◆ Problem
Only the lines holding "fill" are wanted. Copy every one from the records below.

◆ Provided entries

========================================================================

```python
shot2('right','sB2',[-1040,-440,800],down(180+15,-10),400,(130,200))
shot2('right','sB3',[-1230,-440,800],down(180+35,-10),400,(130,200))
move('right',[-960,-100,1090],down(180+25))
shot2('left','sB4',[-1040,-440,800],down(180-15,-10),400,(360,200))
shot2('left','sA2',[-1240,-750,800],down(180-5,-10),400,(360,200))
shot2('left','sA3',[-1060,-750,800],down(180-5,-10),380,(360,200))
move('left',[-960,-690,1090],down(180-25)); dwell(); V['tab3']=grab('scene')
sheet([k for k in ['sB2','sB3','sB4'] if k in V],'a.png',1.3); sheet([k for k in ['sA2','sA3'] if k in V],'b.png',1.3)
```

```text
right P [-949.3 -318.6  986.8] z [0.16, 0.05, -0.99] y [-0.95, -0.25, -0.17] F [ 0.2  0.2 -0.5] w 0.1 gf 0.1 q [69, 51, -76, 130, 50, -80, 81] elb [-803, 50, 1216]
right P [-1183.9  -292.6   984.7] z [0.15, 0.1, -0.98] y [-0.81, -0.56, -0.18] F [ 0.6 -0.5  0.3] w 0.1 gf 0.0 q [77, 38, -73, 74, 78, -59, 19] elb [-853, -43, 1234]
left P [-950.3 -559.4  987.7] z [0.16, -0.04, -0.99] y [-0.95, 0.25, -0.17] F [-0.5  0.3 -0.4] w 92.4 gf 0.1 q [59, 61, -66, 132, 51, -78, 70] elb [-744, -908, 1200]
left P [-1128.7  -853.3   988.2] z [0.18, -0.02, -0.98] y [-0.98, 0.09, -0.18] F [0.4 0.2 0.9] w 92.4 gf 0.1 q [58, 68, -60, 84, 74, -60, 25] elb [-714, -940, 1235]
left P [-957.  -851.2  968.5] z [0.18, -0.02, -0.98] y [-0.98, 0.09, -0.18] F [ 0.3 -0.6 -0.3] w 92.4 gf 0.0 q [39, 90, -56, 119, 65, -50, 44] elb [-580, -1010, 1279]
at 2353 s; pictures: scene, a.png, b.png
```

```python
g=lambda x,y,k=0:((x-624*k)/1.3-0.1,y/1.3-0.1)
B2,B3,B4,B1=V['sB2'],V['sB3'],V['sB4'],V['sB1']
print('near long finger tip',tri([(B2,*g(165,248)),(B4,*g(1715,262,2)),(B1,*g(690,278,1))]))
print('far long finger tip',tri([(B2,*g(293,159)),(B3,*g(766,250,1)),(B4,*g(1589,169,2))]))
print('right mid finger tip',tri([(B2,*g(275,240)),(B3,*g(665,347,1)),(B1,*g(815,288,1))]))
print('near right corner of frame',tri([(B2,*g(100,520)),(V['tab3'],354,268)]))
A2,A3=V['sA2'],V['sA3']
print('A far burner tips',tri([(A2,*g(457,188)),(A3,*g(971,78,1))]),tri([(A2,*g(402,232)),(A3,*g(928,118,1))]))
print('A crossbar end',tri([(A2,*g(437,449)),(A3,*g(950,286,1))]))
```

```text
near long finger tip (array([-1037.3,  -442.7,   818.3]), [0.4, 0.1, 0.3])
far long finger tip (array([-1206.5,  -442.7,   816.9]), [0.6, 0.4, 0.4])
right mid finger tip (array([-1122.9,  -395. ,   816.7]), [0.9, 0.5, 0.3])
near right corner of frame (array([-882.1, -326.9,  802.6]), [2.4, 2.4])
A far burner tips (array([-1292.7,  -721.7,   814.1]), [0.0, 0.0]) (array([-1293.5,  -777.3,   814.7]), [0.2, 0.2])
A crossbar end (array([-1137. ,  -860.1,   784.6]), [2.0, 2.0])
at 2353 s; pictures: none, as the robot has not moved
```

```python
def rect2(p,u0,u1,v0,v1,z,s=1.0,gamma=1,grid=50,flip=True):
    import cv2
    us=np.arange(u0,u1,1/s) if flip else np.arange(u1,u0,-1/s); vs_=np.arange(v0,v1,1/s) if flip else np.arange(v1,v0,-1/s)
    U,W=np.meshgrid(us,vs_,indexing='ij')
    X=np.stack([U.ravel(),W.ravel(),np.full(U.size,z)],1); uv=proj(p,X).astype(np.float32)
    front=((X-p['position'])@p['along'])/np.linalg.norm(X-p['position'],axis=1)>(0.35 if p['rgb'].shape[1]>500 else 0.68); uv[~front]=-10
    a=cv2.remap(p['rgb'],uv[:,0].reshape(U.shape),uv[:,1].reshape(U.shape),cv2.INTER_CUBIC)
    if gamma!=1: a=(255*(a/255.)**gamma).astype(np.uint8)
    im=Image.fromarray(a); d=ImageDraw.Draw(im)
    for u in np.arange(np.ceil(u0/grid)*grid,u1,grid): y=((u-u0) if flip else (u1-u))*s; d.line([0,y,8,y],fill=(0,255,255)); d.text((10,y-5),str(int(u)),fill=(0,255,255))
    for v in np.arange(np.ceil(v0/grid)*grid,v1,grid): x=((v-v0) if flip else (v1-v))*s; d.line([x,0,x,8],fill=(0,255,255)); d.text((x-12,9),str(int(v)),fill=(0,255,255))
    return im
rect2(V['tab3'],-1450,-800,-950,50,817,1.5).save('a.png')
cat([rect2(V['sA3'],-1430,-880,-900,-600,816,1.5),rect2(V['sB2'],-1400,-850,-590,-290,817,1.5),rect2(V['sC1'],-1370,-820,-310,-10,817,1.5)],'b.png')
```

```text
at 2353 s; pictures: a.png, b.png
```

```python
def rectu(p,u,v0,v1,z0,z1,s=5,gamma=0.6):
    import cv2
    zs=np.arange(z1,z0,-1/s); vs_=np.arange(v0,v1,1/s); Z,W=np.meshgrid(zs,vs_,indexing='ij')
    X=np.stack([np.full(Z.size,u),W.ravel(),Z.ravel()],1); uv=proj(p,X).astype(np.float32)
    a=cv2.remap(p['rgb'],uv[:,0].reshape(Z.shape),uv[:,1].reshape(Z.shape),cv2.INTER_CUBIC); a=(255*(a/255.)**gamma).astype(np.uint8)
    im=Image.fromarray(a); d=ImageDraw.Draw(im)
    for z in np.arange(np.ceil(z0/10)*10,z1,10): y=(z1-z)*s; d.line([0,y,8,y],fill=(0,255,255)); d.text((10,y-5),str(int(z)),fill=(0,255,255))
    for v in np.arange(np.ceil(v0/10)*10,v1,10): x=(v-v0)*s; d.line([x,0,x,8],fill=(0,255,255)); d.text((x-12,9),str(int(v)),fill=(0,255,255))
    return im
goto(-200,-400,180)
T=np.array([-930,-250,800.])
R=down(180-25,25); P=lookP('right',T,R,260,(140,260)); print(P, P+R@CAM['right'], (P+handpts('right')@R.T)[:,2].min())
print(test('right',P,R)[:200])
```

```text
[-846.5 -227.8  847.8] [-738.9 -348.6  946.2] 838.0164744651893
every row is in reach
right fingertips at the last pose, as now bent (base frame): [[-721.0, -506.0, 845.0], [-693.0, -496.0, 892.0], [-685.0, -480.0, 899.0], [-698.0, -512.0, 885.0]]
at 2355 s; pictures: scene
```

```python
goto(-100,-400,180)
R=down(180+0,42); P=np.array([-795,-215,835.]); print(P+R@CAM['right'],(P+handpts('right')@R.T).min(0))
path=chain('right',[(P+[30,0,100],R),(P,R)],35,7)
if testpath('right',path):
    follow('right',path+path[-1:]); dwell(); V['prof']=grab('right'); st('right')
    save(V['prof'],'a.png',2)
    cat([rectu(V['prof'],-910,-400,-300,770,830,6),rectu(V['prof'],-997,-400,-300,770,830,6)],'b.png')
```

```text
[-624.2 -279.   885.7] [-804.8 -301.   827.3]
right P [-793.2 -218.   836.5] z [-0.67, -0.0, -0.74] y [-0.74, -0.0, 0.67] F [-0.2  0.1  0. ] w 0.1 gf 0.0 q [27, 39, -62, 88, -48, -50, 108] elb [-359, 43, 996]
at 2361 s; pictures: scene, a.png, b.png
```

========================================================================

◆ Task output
    for u in np.arange(np.ceil(u0/grid)*grid,u1,grid): y=((u-u0) if flip else (u1-u))*s; d.line([0,y,8,y],fill=(0,255,255)); d.text((10,y-5),str(int(u)),fill=(0,255,255))
    for v in np.arange(np.ceil(v0/grid)*grid,v1,grid): x=((v-v0) if flip else (v1-v))*s; d.line([x,0,x,8],fill=(0,255,255)); d.text((x-12,9),str(int(v)),fill=(0,255,255))
    for z in np.arange(np.ceil(z0/10)*10,z1,10): y=(z1-z)*s; d.line([0,y,8,y],fill=(0,255,255)); d.text((10,y-5),str(int(z)),fill=(0,255,255))
    for v in np.arange(np.ceil(v0/10)*10,v1,10): x=(v-v0)*s; d.line([x,0,x,8],fill=(0,255,255)); d.text((x-12,9),str(int(v)),fill=(0,255,255))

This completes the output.